I really would rather them not do an AOS magic system.
This is the best idea ever and they need to use if word by word.
So it seems like everybody has Hit and Run now .
Insomuch as your whole army is not forced to sit there and stare at the deadly mass of enemies six inches away from them, completely dumbfounded and unable to act in any way because OH MY GOD THERE’S STILL ONE OF OUR FRIENDS LOCKED IN COMBAT THERE, I GUESS WE’LL JUST SIT ON OUR THUMBS.
In the grim darkness of the far future there is…a surprising amount of humanity towards your embattled comrades.
So it seems like everyone has Hit and Run now .
No shooting after advancing but there is nothing about charging?
I like where this is going. Straight for the enemy line that is.
It says right there that you cannot charge either.
The new “Fall back” mechanic says you can’t charge. The “Advance” thing just says “at the expense of shooting.” Says nothing about charging.
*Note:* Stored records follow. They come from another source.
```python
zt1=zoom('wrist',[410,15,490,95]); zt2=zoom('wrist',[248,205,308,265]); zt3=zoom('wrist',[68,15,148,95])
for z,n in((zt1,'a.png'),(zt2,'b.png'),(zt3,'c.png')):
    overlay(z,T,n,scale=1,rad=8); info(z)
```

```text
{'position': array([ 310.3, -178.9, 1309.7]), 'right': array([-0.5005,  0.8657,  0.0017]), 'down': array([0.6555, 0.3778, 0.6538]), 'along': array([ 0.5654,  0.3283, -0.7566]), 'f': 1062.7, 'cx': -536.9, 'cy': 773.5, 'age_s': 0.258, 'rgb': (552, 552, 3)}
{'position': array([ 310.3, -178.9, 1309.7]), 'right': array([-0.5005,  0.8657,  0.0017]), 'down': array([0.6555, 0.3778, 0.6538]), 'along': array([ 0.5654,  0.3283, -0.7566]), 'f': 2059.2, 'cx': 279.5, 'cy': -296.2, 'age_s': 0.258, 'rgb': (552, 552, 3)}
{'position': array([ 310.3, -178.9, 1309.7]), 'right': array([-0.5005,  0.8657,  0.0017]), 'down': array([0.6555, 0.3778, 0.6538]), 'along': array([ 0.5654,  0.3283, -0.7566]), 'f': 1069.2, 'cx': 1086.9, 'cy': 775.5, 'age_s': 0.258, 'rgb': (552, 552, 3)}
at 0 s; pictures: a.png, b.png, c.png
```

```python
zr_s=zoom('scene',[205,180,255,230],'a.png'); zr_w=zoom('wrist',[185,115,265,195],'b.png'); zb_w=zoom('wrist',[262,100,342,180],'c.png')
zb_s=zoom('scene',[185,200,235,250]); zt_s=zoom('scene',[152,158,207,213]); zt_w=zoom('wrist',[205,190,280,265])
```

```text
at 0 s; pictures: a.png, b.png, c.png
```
I quite like this revolutionary concept of keeping movement in the movement phase. Most of the things I’ve seen yet were discussed as really being needed in the store I used to hang out in then 3rd launched but hey 20 years later ain’t so bad right?
At least it’s still a roll so the phase can be slowed down a little bit and has some randomness (random=FUN!)
I’m pretty sure you and your friends weren’t talking about how Running needed to be done during the movement phase back in 3rd edition, because Running didn’t exist until 5th edition.
What is now running was an Eldar and Dark Eldar racial ability in third and was happening in the shooting phase exactly like it did for everyone else later.
To be fair that little bit wasn’t high on the radar then though. Things like safe’s being all or nothing and the vanished modifiers or inability to shoot into close combat were way bigger deals.